What doesn’t work is murder. Offing a character for the sake of pathos is clearly homicide. This is why few people are reading Love Story any more, and The Old Curiosity Shop is not on anyone’s favorite book list. Some writers have killed off a main character simply because they couldn’t think of another way to end the story. I could offer an example, but, for good reason, you would never have heard of it. In some circles, an arbitrary death is considered a fitting illustration of existential meaninglessness. I can’t offer an example, because I don’t read those books.
The reason these deaths are murders is that the characters are sacrificed for the author’s reasons – generating the weepies, or filling a plot hole, or catering to a modernist cliché of meaninglessness. Whenever you make your characters do things to fulfill your needs rather than their own, your story is in trouble.
On the other hand, when Anna Karenina threw herself under the train, she was ending her story the only way it could have ended. She’d lost her identity as a wife, mother, and society matron, and believed she was in the process of losing the only thing left to her – Vronsky. Her death was self-inflicted rather than author-inflicted because it was the only remaining choice she had.
Then there’s Graham Greene’s The Power and the Glory. If you haven’t read the book since high school, it’s the story of a nameless “whiskey priest” trying to get away from anti-clerical persecution in a province in Mexico. The priest is a miserable failure of a man, cowardly, alcoholic, and the father of an illegitimate child. He eventually escapes across the border, but in the end overcomes his cowardice to return to hear a confession. The confession turns out to be a trap, and he is captured and executed.

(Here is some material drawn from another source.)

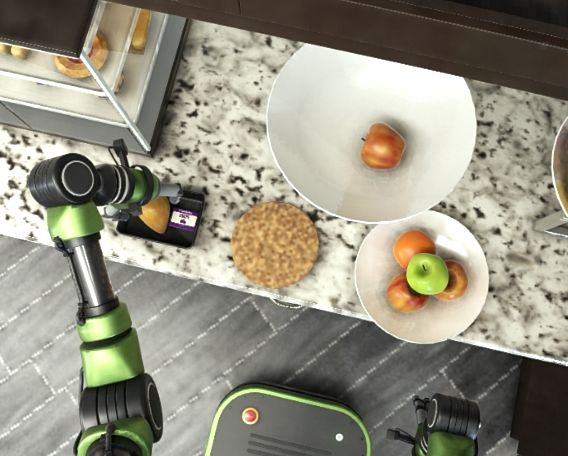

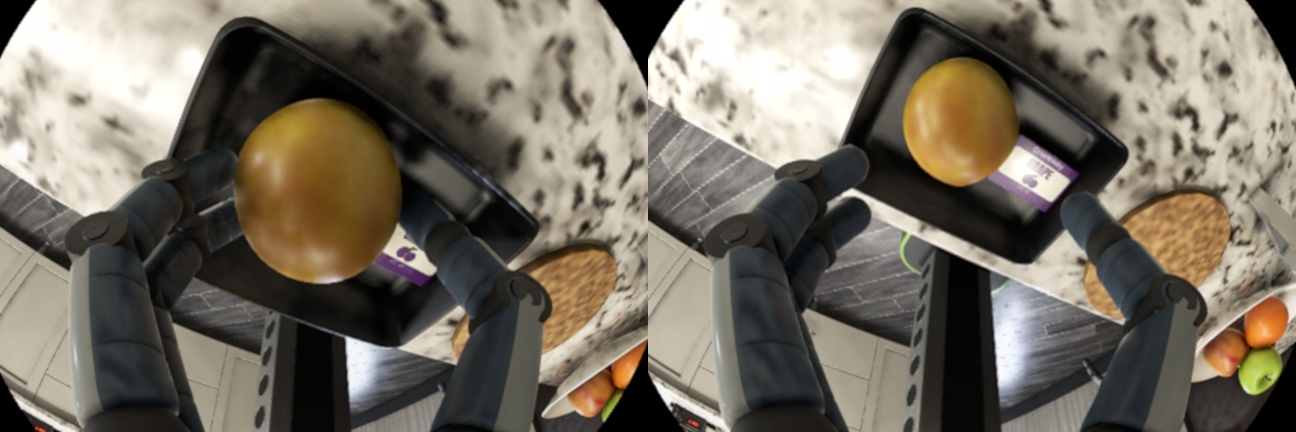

The whiskey priest’s death arises from the interplay between the internal and external tensions in his life. He’s fighting against his own failures as much as against his persecutors, and that internal struggle for dignity is the more important of the two. When he reclaims his self-respect through his death, readers can still walk away satisfied. The priest dies, but he wins through dying.
Just as murder doesn’t work, maiming or stunting a character is story-damaging brutality. Have you ruined a promising character by failing to give your protagonist realistic flaws? Have you cut off a character’s natural need to grow and change by the end of the story? Granted, a lot of successful adventure novels manage to end with the hero no wiser for having saved the world. But the most satisfying stories end with characters who are fully grown and developed.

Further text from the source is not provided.